Perspectivas

Teodoro y la tragedia de la democracia venezolana

Fotografía de Vasco Szinetar

05/11/2018

La muerte de Teodoro Petkoff coincidió con el sesenta aniversario del Pacto de Puntofijo. Aunque la conjunción de fechas puede atribuirse al azar, las circunstancias que envolvieron al fallecimiento del político y al aniversario no lo son. Ni Teodoro —como, a secas, lo llamamos— alcanzó a ver la Venezuela de sus sueños, ni Puntofijo llegó a la tercera edad con el país que sus firmantes imaginaron.
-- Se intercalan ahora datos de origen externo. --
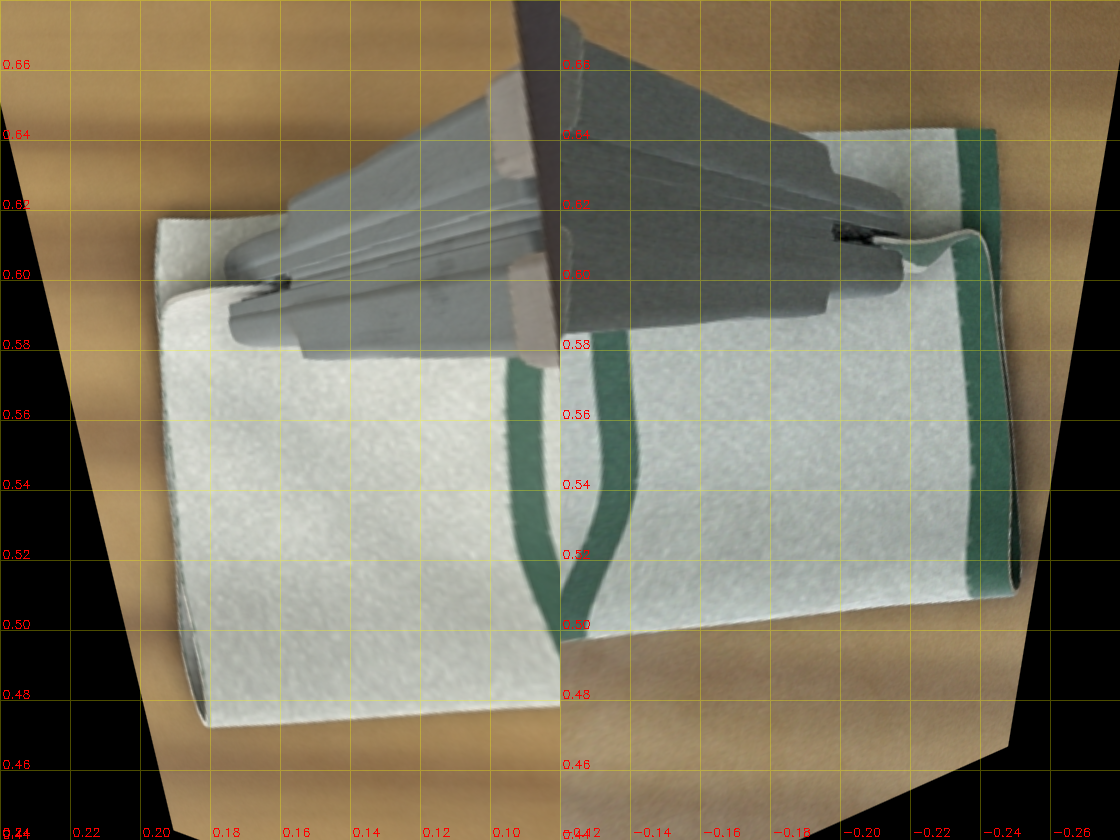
Por el contrario, justo aquello que en los dos casos quisieron atajar es lo que pareció haberse impuesto: un gobierno cada vez más distante de una democracia representativa y más parecido al “socialismo real” —sin que haya dejado de ser completamente lo primero, ni convertido en lo segundo—; en el que los militares ejercen una enorme influencia.
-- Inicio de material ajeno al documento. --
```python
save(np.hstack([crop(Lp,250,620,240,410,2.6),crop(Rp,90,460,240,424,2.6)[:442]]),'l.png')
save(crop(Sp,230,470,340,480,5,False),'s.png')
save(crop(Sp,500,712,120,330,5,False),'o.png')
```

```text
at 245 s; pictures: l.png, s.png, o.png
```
El punto para reflexionar es, entonces, porqué un país que fue capaz de producir consensos como los de Puntofijo y pensamiento como el de Teodoro, haya visto colapsar no sólo a un sistema democrático que se creyó modélico en la región; sino también a todo su modelo de desarrollo, al extremo de que en 2018 es menos moderno que en 1990, y no sólo en términos relativos, sino en aspectos tan concretos como el control de ciertas enfermedades o las vías de comunicación. ¿Qué pasó? ¿Dónde estuvo el Talón de Aquiles de todo aquello, la grieta por la que se vino abajo? Hay mucho escrito al respecto, por lo que sabemos que los puntos flacos eran bastantes más que el talón. De hecho, como esperamos demostrar, uno de los más importantes estaba al otro lado del cuerpo, en la cabeza, y no tanto por los conocimientos que albergaba, sino por el modo en el que decidía (o no) usarlos. Es decir, en la moral.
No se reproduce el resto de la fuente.